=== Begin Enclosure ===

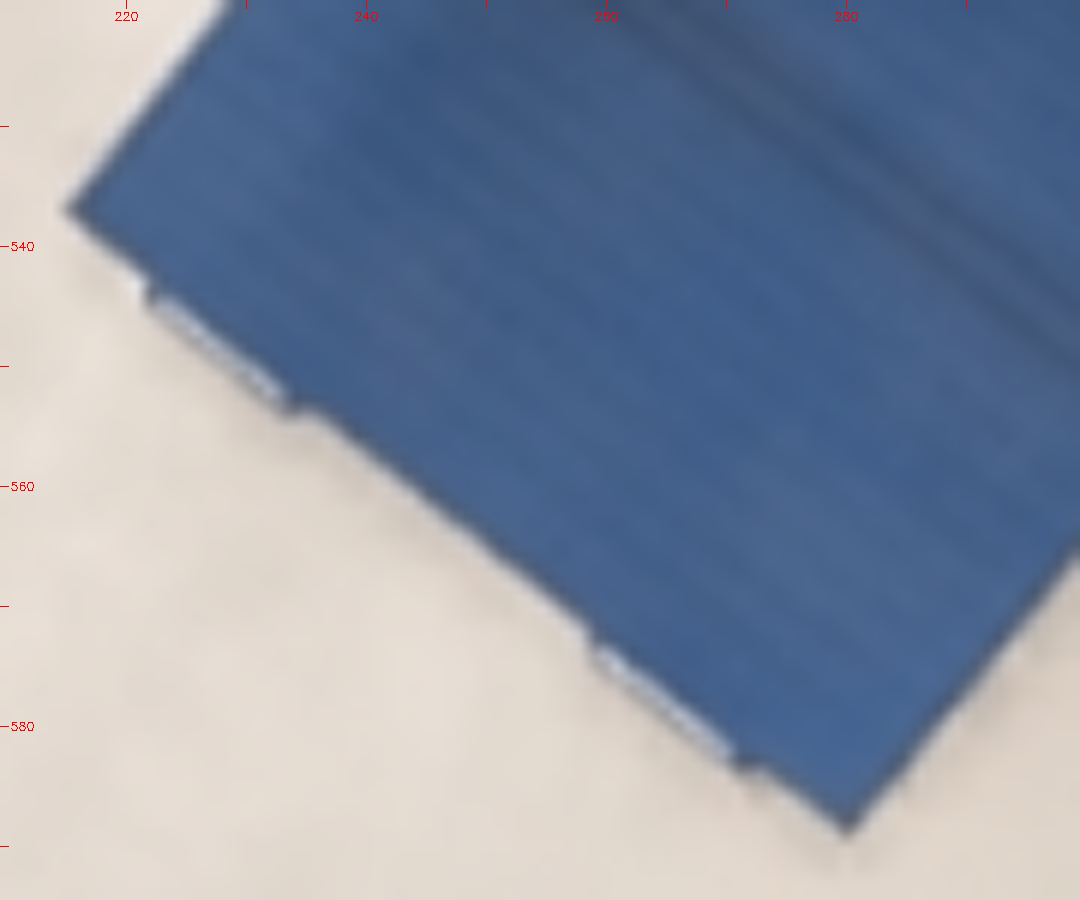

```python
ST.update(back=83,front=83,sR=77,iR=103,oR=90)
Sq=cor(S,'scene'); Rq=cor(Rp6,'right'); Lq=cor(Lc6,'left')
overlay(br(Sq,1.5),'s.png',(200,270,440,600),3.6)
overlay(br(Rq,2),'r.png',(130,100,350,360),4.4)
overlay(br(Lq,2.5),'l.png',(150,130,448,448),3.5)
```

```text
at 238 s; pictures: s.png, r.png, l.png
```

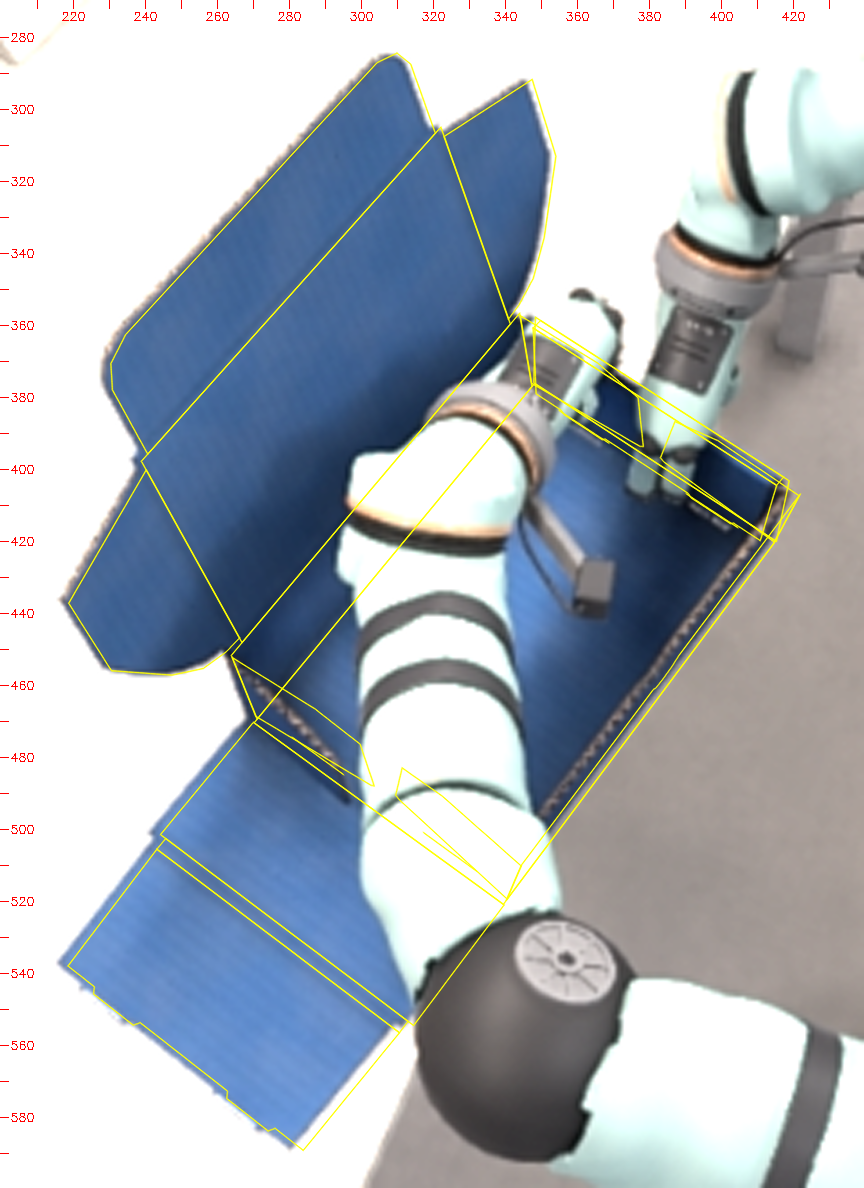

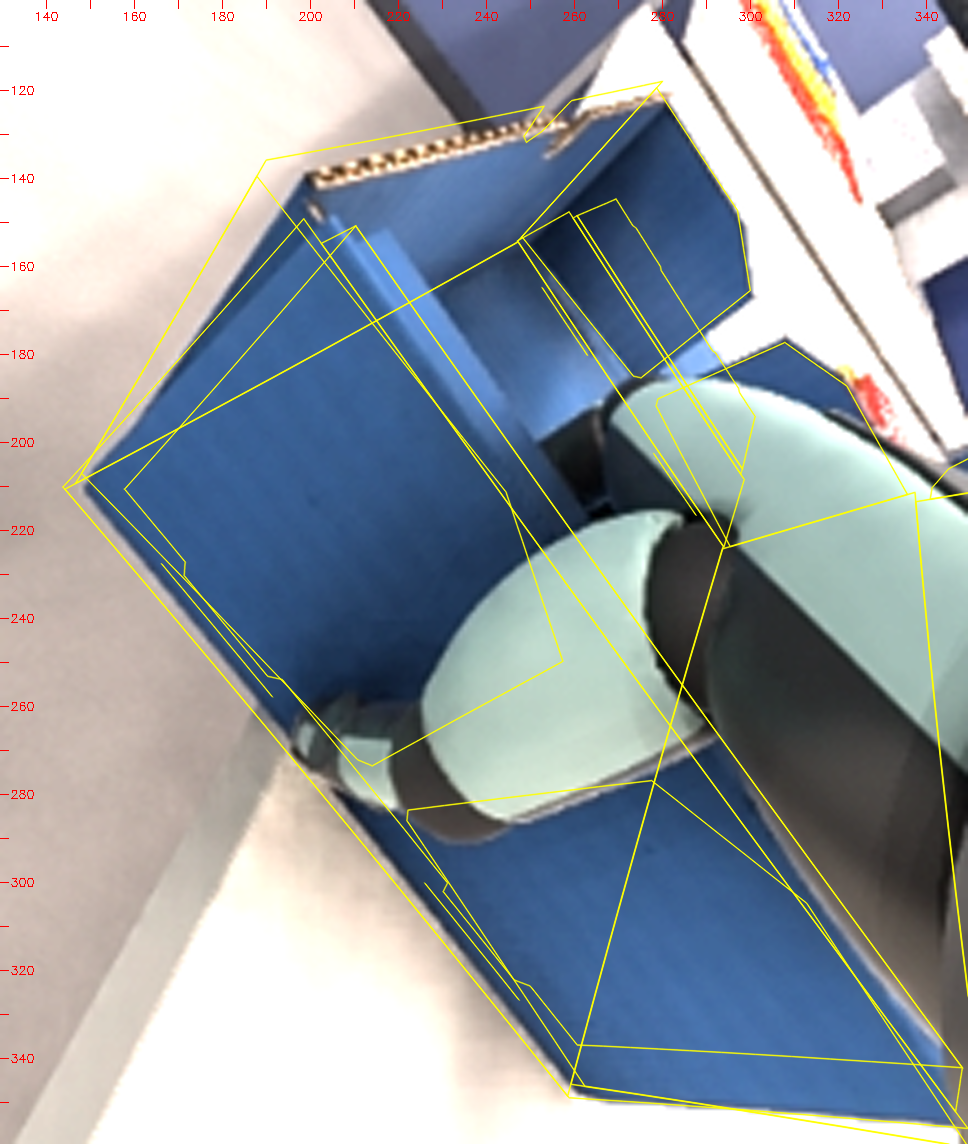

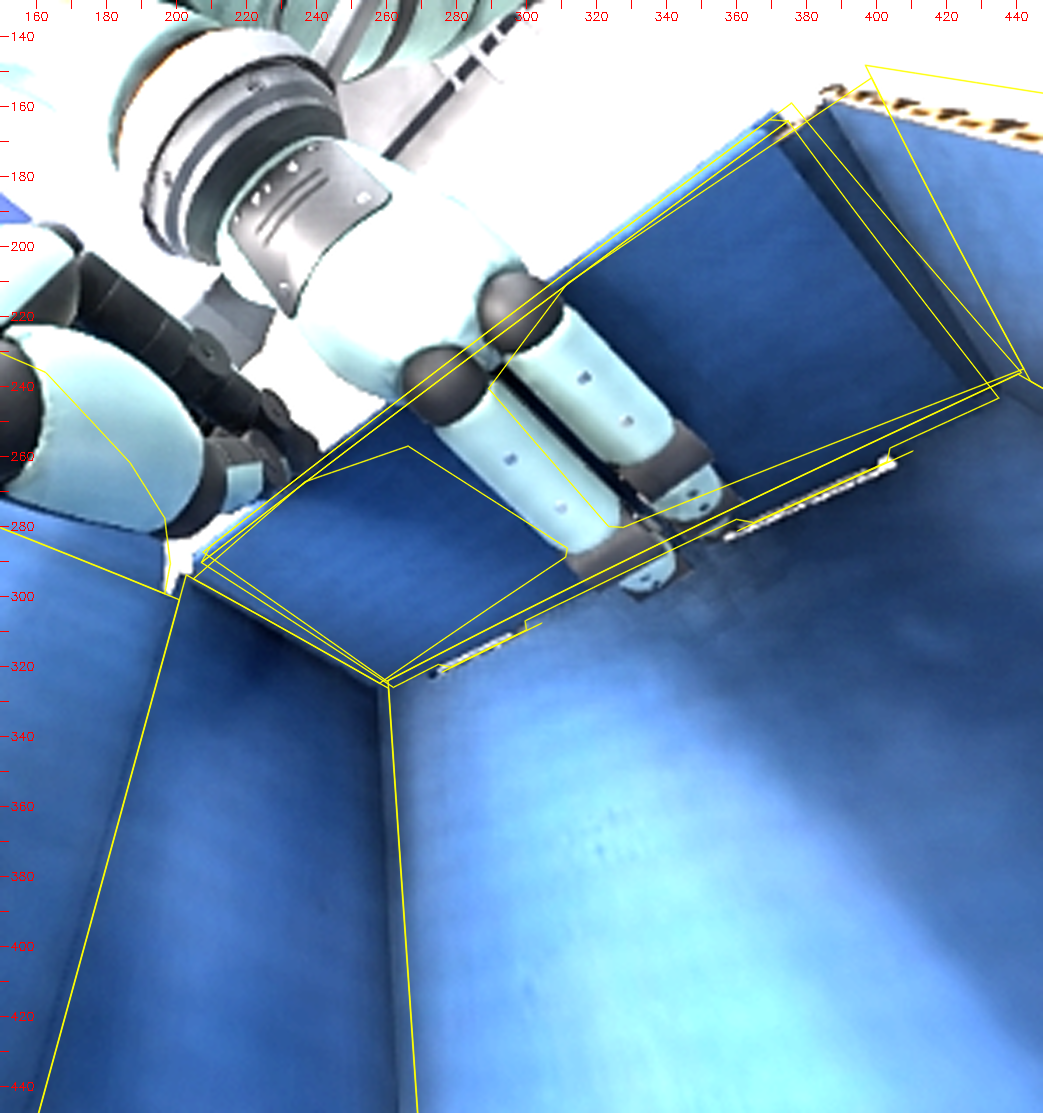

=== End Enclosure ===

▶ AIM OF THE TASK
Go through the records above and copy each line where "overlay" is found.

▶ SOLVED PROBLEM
overlay(br(Sq,1.5),'s.png',(200,270,440,600),3.6)
overlay(br(Rq,2),'r.png',(130,100,350,360),4.4)
overlay(br(Lq,2.5),'l.png',(150,130,448,448),3.5)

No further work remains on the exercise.